The attack took place as the university prepared to host a poetry recital competition to commemorate the death anniversary of Khan Abdul Ghaffar Khan, a popular ethnic Pashtun activist. The mastermind of the APS Peshawar attack, Umar Mansoor, of the banned Tehreek-e-Taliban Pakistan (TTP) Geedar group claimed the responsibility of attack.

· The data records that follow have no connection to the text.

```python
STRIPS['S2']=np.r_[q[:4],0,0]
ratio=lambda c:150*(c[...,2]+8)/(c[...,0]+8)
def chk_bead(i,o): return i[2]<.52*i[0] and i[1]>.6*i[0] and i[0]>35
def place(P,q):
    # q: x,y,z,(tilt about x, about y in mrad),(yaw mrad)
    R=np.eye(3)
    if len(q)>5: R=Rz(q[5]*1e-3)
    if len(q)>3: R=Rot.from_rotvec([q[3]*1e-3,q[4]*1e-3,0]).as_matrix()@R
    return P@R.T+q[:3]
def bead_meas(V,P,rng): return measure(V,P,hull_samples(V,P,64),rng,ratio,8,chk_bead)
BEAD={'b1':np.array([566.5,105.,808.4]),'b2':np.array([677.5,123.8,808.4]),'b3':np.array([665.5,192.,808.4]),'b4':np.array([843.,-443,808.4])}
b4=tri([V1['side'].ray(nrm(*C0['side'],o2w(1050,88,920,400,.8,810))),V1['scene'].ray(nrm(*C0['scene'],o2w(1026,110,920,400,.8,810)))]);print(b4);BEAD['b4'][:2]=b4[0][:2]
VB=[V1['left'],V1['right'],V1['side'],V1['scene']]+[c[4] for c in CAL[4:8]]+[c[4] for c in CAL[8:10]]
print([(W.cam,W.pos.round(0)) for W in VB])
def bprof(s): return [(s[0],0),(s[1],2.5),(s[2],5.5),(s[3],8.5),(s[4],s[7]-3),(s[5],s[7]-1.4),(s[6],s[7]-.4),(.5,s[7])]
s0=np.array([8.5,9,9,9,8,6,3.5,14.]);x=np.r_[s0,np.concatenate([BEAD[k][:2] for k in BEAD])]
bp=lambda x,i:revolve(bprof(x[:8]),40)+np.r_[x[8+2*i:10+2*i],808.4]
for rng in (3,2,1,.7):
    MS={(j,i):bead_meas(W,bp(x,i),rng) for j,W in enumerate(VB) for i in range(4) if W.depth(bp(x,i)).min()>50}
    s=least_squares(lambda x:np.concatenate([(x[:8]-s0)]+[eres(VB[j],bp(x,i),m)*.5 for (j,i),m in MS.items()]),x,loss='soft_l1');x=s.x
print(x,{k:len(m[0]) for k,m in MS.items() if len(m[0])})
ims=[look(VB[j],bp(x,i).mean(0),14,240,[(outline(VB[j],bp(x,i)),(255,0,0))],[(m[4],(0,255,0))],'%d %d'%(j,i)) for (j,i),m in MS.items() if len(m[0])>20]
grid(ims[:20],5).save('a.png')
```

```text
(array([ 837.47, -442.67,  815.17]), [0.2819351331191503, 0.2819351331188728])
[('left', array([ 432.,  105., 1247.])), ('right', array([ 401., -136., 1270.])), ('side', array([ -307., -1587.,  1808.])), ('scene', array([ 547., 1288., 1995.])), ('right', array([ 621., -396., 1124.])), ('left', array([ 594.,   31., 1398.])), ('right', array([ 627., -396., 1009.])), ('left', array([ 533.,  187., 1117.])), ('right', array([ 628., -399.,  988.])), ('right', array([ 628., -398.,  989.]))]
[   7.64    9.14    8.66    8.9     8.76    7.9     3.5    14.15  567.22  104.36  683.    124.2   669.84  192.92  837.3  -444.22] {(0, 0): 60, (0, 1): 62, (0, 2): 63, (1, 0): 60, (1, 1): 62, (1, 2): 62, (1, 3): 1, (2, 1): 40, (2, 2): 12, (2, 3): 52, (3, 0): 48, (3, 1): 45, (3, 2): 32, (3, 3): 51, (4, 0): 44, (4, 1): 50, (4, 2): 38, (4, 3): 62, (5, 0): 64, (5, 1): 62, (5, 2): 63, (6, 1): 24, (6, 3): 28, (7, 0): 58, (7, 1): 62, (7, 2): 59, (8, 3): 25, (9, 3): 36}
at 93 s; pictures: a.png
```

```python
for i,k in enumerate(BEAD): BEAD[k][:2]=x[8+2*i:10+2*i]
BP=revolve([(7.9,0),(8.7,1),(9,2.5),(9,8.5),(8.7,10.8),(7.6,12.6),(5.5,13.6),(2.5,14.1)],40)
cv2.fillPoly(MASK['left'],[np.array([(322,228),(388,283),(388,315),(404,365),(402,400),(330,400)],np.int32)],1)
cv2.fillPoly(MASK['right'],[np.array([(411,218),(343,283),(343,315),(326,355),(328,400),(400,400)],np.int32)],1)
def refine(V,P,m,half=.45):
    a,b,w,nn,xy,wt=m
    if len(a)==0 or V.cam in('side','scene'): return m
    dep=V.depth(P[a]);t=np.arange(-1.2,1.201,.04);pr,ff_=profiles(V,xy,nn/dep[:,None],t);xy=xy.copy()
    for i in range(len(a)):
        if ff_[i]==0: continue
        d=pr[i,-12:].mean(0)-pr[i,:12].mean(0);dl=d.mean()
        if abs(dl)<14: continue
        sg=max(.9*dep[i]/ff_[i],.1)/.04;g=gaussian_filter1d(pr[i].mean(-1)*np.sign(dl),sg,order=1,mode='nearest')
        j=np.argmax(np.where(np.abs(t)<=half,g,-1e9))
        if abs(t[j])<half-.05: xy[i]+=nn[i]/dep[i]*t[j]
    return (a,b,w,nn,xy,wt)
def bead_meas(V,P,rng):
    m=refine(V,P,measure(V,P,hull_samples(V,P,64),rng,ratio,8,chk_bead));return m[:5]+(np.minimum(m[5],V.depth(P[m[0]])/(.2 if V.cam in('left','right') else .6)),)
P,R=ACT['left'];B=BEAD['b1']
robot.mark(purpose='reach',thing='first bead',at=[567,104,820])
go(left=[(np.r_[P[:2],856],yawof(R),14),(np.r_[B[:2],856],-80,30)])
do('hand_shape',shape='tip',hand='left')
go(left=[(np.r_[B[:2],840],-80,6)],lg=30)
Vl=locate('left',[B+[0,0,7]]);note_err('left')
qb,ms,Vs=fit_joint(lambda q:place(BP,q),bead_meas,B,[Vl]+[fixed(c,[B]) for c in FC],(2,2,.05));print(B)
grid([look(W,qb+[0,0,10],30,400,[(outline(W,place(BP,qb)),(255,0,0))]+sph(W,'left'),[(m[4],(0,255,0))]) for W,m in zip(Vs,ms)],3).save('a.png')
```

According to security officials, evidences proved that attack was planned in Afghanistan and carried out on the instructions of militants hiding there. Pakistan Army Chief Gen Raheel Sharif telephoned Afghanistan President Ashraf Ghani and shared with him details of investigation. He also sought cooperation in locating those responsible for the attack. Law enforcement agencies also carried out search operation in connection with the attack in different parts of Khyber Pakhtunkhwa and made several arrests in this regard. Meanwhile leaders from around the world strongly condemned the attack on students including UN Secretary General Ban Ki-moon, US President and Turkish President
Pakistan shows deep concern over the recent escalation of tension between Saudi Arabia and Iran. To diffuse tension between the two Muslim countries, prime minister and army chief visited both the countries and convinced their leaderships to avoid any confrontation. In his meeting with Saudi King Salman bin Abdulaziz Al-Saud, the prime minister recalled Pakistan’s consistent policy of promoting brotherhood among member states of the Organisation of the Islamic Cooperation. The prime minister also said that Pakistan has always expressed readiness to offer its good offices to brotherly Muslim countries for the resolution of their differences.
After meeting with King Salman bin Abdulaziz of Saudi Arabia, the prime minister and army chief visited Iran where they met Iranian President Hassan Rouhani and exchanged views on the tension between Saudi Arabia and Iran. At the conclusion of his visits, Prime Minister Nawaz Sharif expressed his satisfaction and said he was encouraged by the “positive response” from the leadership of the both the countries.
Prime Minister also said that the Saudi leadership was desirous of having good relations with all countries, including Iran, adding that the Iranian leadership also expressed similar views. He also said Saudi Arabia and Iran do not consider each other enemies and that “there exist some misunderstandings and issues which needed to be resolved through bilateral consultation in a peaceful manner”
A second round of peace talks took place in Kabul this week where representatives from Afghanistan, Pakistan, China and the United States gathered and called on the Taliban to resume peace talks with the Afghan government. The leaders met aiming at reduction of violence and establishing peace in Afghanistan and the region. Senior officials from the four countries met at the Presidential Palace amid tight security, a week after a first round of discussions in Islamabad.
In a joint statement released by the Afghan Foreign Ministry, they said the talks “made progress on a roadmap towards initiating peace talks with Taliban groups”. The four-nation group also called on all Taliban groups to enter into early talks with the Afghan government and agreed to meet again in Islamabad on February 6 for third round. Kabul held direct talks with the Taliban for the first time last summer in Islamabad, but that process collapsed after Afghanistan announced that longtime Taliban leader Mullah Mohammad Omar had died more than two years ago in Pakistan.
Meanwhile on the eve of a new round of negotiations, a suicide bomber struck the home of a prominent politician in Jalalabad in the second deadly attack in the eastern Afghan city in less than a week. At least 14 people were killed in the attack. However Taliban denied responsibility for the bombing.